Не едет ли пан в Варшаву? (Щебетание, воркование, соловьиные трели.)
Я энергично кивнул и стал ждать: что дальше?
Нет ли у пана свободного места?
Я молча посмотрел на единственное свободное сиденье.
Галька в бикини (или Мария из Вила-Новы в переодетом виде, или с кем еще я имел честь) пропела в сторону кустов:
– Одно место! Янек, твоя очередь!
– Я хочу ехать с Матильдой!– обиженно запротестовал невидимый Янек.
– Ага,– сказала Марышенька и приложила палец к губам.– Тогда Джимми!
– О'кэй! – сказал эбеново-черный Джимми и так хлопнул дверцей, что на противоположном крыле лопнуло зеркало. Это был, как я вскоре выяснил, легкоатлет-рекордсмен из Ганы, он же медик в последнем семестре.
Повторять фокус с заглохшим мотором я не отважился; по-моему, Джимми запросто дотолкал бы меня одной левой до самого Северного моря.

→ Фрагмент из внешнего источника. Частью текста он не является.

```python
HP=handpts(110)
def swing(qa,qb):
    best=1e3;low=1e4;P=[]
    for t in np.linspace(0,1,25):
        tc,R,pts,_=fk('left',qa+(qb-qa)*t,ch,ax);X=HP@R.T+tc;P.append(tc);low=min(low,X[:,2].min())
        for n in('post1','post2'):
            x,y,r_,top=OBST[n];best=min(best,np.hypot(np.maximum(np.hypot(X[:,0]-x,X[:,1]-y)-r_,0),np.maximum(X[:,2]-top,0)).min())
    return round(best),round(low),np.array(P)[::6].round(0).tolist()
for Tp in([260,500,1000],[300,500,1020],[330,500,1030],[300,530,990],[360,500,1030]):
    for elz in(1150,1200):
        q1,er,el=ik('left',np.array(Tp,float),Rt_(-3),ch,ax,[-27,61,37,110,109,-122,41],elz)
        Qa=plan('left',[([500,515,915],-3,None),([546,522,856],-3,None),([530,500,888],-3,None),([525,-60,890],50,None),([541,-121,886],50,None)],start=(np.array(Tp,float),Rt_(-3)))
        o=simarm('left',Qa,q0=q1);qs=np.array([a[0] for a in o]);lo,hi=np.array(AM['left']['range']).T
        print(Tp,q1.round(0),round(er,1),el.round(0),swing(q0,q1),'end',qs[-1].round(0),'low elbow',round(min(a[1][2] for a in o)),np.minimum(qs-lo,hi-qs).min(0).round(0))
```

Я, напротив, купил ему в ближайшем городке билет до Варшавы и погрузил его вместе с его сияющей улыбкой в пассажирский поезд.
Я стал заклятым и упрямым врагом собственной судьбы.
На этот раз я повторил свой маневр с небольшой поправкой. Перед возвратом на шоссе я вышел из машины, пересек поле и приблизился к загадочному месту с тыла. За кустами загорала, играла в карты и дискутировала веселая молодая компания; лишь двое-трое стояли наготове со своим багажом и дожидались сигнала девушки, которая в одиночку брала на абордаж автомобили и загружала их своими подопечными, группами и поодиночке – скорее всего в списочном порядке. Укрывшись за молодыми осинами, я любовался на нее: она работала крайне эффективно, щедро одаряя водителей попутчиками.
Я подождал, пока она отгрузила последнюю парочку, бросился к машине, выехал из-за поворота и остановился, точно перед сиреной.
Сирена была занята довольно неожиданной деятельностью: она одевалась. Это трудно объяснить, но мне казалось, что одевается она так же, как монтер или механик снимает свой комбинезон после отработанной смены. По-видимому, прежний наряд был ее прозодеждой.
– Добрый день,– сказал я.
– А, это вы?– Она даже не удивилась.
Она только что застегнула целомудренную блузку. Есть вещи непознанные, но не непознаваемые: так или иначе, в одетом виде она выглядела еще красивее и привлекательнее.
– Да,– сказал я,– мы уже встречались.
Она кивнула:
– В очках и без них,– и застегнула «молнию» на длинной, до земли, юбке.
– Если не ошибаюсь,– констатировал я,– вам нужно в Варшаву.
Она расчесывала распущенные волосы. У нее была душа. У нее был темперамент. Она была искренна.
– Вы не ошибаетесь,– сказала она.– Почему вас это интересует?
– Совершенно случайно у меня есть свободное место,– и я показал ей его.
– Я вижу,– возразила она,– но я уже всех отправила.
– И кто же эти все?
– Весь международный молодежный лагерь,– сообщила она, извлекая из кустов рюкзак.
– Позвольте спросить, кем вы работаете?
Мне было позволено. Я полагал, что имею дело со студенткой консерватории, хотя у нее были все предпосылки, чтобы стать звездой мирового стриптиза.
– Референтом по транспорту.
Я распахнул дверцу «октавии». Никогда не думал, что она способна распахиваться до такой степени.
– Извините,– она одарила меня улыбкой и обошла капот моей машины. Рядом со мной остановился молодой человек на мопеде, обнаженный по пояс, с огромным сомбреро на голове.– Извините, но...
Она вскочила на заднее сиденье и крепко обхватила юношу. Мопед затарахтел и исчез за горизонтом.
Когда я возвращался, дождь лил как до ведра.
Дороги были обрамлены промокшими людьми любого возраста и пола, они голосовали, жестикулировали, умоляли подвезти. Всякий раз я сбавлял скорость, демонстрируя пустую машину, особенно когда замечал одинокую фигуру изящной красивой молодой женщины (в Польше они почему-то встречаются чрезвычайно часто). Затем давал газ и безжалостно исчезал за горизонтом.
Говорят, что месть сладка, но это предрассудок. У нее отвратительно кислый вкус, как у того винограда, который был недоступен лисе.